As clinical applicability to evidence-based practice, we suggest to the health professionals, first of all, screen fibromyalgia using specific instruments (e.g., the fibromyalgia rapid screening tool [41]). In the same way, other chronic musculoskeletal pain must be evaluated by specific instruments (respecting the cross-cultural adaptation [42]), because there are questionnaires, scales, and specific tests for low back pain [43], knee pain [44], neck pain [45], temporomandibular disorders [46], and other musculoskeletal diseases. Therefore, the WPI and SSS apply to the individuals which ACR has suggested: fibromyalgia patients [1, 6, 47].
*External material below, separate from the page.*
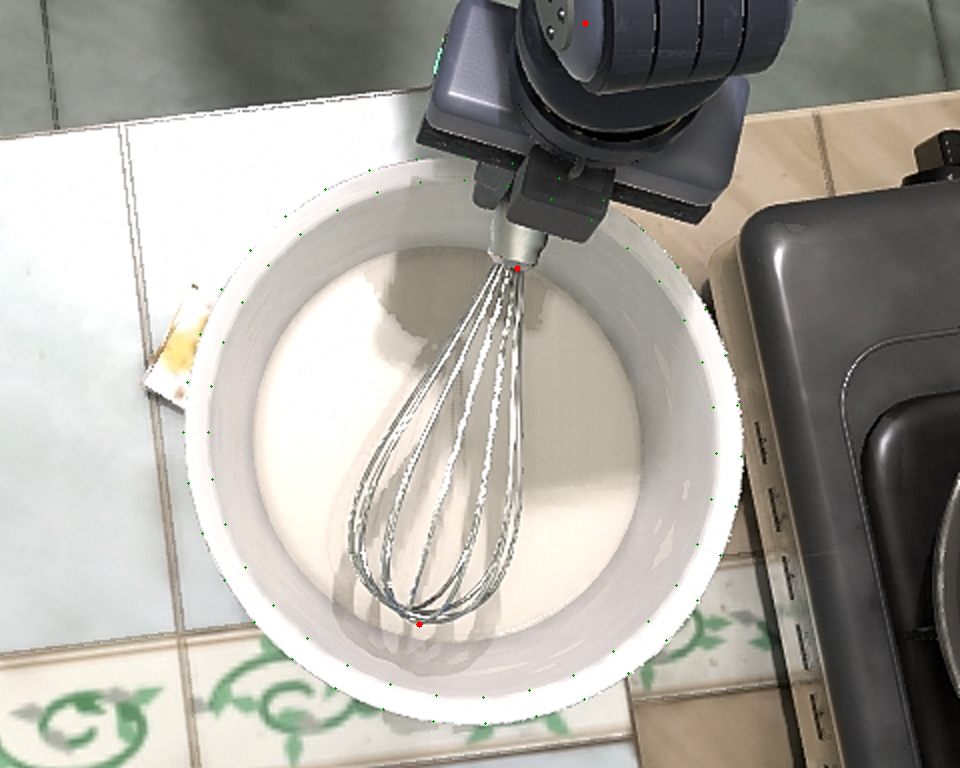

Limitations and prospects for novel studies

Although this was the first study to compare fibromyalgia symptoms, according to ACR criteria (WPI + SSS), to scores in other chronic musculoskeletal pain, our study has limitations that must be addressed. Although participants reported pain and global symptoms lasting > 3 months, we do not know the pain duration total values in the groups, the prevalence of headache, cramps in the lower abdomen, and depression during the previous six months. We also do not know if the investigated instruments (WPI + SSS) are sufficient to assess fibromyalgia symptoms or whether they should be associated with computerized tests. Besides, medication use was not controlled in that study, and we did not use a polysymptomatic distress scale— we suggest novel studies to investigate these limitations.

Conclusion

Fibromyalgia patients (2016 ACR criteria) compared to other chronic musculoskeletal pain patients have higher levels of pain (at rest or after movement) and fatigue, greater impairment in functionality and global impact, and worse symptoms. Therefore, WPI and SSS instruments should be used exclusively to assess fibromyalgia symptoms.